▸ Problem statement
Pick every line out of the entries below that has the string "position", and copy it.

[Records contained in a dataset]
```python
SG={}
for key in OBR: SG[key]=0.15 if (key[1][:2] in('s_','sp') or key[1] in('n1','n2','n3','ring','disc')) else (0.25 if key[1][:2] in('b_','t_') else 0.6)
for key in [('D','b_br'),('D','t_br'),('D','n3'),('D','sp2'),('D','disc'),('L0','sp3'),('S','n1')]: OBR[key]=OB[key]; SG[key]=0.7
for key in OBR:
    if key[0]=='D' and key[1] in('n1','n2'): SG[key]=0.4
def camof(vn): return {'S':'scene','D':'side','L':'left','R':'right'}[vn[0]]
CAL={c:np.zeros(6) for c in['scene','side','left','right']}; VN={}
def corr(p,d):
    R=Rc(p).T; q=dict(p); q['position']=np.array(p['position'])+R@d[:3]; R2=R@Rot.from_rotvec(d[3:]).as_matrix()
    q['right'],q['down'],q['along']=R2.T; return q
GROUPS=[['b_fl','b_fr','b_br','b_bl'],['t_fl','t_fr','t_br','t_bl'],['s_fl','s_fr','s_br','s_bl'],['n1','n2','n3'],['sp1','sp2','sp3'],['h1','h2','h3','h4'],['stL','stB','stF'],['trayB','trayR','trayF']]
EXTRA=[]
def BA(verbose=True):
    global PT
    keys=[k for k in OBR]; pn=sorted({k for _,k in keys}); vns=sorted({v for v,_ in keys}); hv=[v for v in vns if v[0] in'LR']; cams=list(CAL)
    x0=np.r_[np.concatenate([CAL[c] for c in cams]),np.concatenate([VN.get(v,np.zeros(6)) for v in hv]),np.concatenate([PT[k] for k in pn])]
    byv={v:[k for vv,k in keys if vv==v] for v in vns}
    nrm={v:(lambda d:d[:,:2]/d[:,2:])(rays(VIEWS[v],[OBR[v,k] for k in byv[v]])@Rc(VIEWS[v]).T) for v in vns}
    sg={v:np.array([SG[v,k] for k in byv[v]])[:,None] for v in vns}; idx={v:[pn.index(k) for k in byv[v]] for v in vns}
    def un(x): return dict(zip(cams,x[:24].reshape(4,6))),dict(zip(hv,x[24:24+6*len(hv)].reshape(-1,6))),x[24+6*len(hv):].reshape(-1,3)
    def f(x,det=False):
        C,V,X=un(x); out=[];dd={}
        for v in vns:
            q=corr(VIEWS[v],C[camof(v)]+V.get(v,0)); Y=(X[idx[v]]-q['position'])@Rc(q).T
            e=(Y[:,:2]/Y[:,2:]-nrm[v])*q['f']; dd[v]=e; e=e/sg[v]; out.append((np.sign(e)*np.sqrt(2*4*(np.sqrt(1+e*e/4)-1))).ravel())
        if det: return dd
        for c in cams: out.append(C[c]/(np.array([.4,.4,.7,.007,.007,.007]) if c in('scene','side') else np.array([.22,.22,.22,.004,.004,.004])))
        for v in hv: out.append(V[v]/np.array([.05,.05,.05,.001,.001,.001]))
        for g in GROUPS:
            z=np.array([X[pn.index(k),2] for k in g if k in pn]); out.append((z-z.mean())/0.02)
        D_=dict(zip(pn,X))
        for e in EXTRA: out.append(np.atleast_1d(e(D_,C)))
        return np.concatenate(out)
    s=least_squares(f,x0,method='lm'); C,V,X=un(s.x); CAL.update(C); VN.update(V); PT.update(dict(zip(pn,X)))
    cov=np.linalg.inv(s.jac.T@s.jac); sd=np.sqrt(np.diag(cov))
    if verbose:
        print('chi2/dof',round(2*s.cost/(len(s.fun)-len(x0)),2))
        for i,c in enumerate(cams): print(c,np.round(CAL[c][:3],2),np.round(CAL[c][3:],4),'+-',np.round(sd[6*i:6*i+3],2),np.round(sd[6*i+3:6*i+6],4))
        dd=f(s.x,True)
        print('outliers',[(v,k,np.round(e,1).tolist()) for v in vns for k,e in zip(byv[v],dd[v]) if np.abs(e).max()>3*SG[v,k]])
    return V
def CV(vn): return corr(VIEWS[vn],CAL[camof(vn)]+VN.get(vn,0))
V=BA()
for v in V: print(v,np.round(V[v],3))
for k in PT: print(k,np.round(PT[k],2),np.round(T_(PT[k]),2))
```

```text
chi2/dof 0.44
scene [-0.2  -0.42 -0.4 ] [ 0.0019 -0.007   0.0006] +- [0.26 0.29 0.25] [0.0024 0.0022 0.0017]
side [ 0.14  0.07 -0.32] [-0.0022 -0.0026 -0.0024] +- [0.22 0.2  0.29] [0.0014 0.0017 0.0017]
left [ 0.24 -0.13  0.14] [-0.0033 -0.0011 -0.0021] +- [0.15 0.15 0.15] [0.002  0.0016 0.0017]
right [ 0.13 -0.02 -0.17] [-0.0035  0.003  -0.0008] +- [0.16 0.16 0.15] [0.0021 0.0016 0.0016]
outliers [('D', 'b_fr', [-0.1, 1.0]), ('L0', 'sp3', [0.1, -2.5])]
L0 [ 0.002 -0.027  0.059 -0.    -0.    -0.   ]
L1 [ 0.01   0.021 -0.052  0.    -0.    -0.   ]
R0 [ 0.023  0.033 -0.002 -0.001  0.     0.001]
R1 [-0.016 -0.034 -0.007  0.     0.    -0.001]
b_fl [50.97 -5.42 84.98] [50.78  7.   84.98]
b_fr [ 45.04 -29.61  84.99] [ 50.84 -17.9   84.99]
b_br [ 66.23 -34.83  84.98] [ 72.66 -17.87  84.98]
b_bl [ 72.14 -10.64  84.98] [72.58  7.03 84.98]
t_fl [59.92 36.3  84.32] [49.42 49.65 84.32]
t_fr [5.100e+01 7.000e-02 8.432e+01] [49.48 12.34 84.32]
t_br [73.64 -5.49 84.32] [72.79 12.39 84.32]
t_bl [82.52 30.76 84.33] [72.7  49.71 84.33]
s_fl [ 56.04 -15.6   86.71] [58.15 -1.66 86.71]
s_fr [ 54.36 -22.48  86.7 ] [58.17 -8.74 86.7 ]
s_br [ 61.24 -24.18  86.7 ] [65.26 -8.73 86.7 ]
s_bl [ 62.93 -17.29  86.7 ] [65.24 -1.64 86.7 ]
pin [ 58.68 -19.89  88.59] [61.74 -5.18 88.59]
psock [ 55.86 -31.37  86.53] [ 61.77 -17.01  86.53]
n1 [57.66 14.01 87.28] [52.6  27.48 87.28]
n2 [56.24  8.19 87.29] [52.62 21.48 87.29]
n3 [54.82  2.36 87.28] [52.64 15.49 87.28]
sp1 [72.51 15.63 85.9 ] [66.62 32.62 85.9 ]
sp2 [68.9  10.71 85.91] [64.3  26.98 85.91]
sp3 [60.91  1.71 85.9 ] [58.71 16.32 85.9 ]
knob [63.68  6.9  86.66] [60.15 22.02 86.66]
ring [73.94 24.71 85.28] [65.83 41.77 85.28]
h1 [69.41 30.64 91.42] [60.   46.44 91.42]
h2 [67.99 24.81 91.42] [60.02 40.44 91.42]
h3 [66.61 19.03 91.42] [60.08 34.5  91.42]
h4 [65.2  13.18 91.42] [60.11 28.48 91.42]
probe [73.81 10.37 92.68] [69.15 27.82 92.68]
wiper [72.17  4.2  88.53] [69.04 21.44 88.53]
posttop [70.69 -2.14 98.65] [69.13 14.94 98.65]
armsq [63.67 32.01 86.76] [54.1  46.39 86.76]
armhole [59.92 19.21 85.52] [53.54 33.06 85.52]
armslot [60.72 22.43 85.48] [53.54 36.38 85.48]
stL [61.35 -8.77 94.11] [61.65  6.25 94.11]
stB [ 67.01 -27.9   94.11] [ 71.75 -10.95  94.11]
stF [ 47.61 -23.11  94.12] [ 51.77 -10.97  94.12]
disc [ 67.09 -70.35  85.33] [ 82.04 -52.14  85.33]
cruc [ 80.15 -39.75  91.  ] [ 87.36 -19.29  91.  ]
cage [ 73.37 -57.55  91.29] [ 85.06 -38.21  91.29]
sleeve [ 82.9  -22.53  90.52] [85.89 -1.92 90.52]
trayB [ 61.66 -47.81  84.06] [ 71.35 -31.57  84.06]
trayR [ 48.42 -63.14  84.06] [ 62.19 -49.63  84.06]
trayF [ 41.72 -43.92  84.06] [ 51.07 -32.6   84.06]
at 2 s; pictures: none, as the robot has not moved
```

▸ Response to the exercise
    R=Rc(p).T; q=dict(p); q['position']=np.array(p['position'])+R@d[:3]; R2=R@Rot.from_rotvec(d[3:]).as_matrix()
            q=corr(VIEWS[v],C[camof(v)]+V.get(v,0)); Y=(X[idx[v]]-q['position'])@Rc(q).T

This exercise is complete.